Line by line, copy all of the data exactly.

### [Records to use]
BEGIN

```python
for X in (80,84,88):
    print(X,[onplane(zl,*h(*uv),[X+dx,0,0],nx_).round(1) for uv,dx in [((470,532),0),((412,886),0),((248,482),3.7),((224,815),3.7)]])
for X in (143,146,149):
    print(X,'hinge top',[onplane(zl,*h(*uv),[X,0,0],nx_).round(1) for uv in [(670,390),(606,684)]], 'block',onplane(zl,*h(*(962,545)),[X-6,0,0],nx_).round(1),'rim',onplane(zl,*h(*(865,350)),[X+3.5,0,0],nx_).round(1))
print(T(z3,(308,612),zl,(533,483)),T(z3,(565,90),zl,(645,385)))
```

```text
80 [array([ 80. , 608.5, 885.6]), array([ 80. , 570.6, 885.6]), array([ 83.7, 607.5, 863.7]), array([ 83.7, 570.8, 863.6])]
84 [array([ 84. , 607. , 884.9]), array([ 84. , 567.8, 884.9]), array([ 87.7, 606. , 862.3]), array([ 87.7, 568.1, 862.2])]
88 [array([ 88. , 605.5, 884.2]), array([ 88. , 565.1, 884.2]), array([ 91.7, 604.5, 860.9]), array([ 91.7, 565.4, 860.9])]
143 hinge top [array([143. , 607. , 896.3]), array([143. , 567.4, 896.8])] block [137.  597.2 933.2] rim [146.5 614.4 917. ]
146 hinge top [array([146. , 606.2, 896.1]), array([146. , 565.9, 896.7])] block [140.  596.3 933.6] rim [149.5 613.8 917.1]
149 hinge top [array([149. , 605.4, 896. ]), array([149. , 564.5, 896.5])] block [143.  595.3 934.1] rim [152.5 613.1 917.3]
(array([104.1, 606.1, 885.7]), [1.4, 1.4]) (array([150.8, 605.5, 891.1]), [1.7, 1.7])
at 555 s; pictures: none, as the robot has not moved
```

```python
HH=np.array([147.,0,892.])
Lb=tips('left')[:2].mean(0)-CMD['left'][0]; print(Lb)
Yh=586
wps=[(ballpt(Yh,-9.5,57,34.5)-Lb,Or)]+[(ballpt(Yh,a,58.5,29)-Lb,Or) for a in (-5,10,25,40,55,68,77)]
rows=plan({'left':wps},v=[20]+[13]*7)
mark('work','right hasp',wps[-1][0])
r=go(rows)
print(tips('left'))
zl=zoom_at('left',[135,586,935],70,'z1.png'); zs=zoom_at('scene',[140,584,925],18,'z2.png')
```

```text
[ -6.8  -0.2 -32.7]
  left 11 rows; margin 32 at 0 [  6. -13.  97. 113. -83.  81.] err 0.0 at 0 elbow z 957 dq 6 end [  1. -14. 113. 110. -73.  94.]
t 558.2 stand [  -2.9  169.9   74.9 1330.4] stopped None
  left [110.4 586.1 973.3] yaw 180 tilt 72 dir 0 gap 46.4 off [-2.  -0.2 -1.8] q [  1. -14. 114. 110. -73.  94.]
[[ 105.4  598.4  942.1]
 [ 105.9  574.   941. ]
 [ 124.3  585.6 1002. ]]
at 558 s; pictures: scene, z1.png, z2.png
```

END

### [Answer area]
```python
for X in (80,84,88):
    print(X,[onplane(zl,*h(*uv),[X+dx,0,0],nx_).round(1) for uv,dx in [((470,532),0),((412,886),0),((248,482),3.7),((224,815),3.7)]])
for X in (143,146,149):
    print(X,'hinge top',[onplane(zl,*h(*uv),[X,0,0],nx_).round(1) for uv in [(670,390),(606,684)]], 'block',onplane(zl,*h(*(962,545)),[X-6,0,0],nx_).round(1),'rim',onplane(zl,*h(*(865,350)),[X+3.5,0,0],nx_).round(1))
print(T(z3,(308,612),zl,(533,483)),T(z3,(565,90),zl,(645,385)))
```

```text
80 [array([ 80. , 608.5, 885.6]), array([ 80. , 570.6, 885.6]), array([ 83.7, 607.5, 863.7]), array([ 83.7, 570.8, 863.6])]
84 [array([ 84. , 607. , 884.9]), array([ 84. , 567.8, 884.9]), array([ 87.7, 606. , 862.3]), array([ 87.7, 568.1, 862.2])]
88 [array([ 88. , 605.5, 884.2]), array([ 88. , 565.1, 884.2]), array([ 91.7, 604.5, 860.9]), array([ 91.7, 565.4, 860.9])]
143 hinge top [array([143. , 607. , 896.3]), array([143. , 567.4, 896.8])] block [137.  597.2 933.2] rim [146.5 614.4 917. ]
146 hinge top [array([146. , 606.2, 896.1]), array([146. , 565.9, 896.7])] block [140.  596.3 933.6] rim [149.5 613.8 917.1]
149 hinge top [array([149. , 605.4, 896. ]), array([149. , 564.5, 896.5])] block [143.  595.3 934.1] rim [152.5 613.1 917.3]
(array([104.1, 606.1, 885.7]), [1.4, 1.4]) (array([150.8, 605.5, 891.1]), [1.7, 1.7])
at 555 s; pictures: none, as the robot has not moved
```

```python
HH=np.array([147.,0,892.])
Lb=tips('left')[:2].mean(0)-CMD['left'][0]; print(Lb)
Yh=586
wps=[(ballpt(Yh,-9.5,57,34.5)-Lb,Or)]+[(ballpt(Yh,a,58.5,29)-Lb,Or) for a in (-5,10,25,40,55,68,77)]
rows=plan({'left':wps},v=[20]+[13]*7)
mark('work','right hasp',wps[-1][0])
r=go(rows)
print(tips('left'))
zl=zoom_at('left',[135,586,935],70,'z1.png'); zs=zoom_at('scene',[140,584,925],18,'z2.png')
```

```text
[ -6.8  -0.2 -32.7]
  left 11 rows; margin 32 at 0 [  6. -13.  97. 113. -83.  81.] err 0.0 at 0 elbow z 957 dq 6 end [  1. -14. 113. 110. -73.  94.]
t 558.2 stand [  -2.9  169.9   74.9 1330.4] stopped None
  left [110.4 586.1 973.3] yaw 180 tilt 72 dir 0 gap 46.4 off [-2.  -0.2 -1.8] q [  1. -14. 114. 110. -73.  94.]
[[ 105.4  598.4  942.1]
 [ 105.9  574.   941. ]
 [ 124.3  585.6 1002. ]]
at 558 s; pictures: scene, z1.png, z2.png
```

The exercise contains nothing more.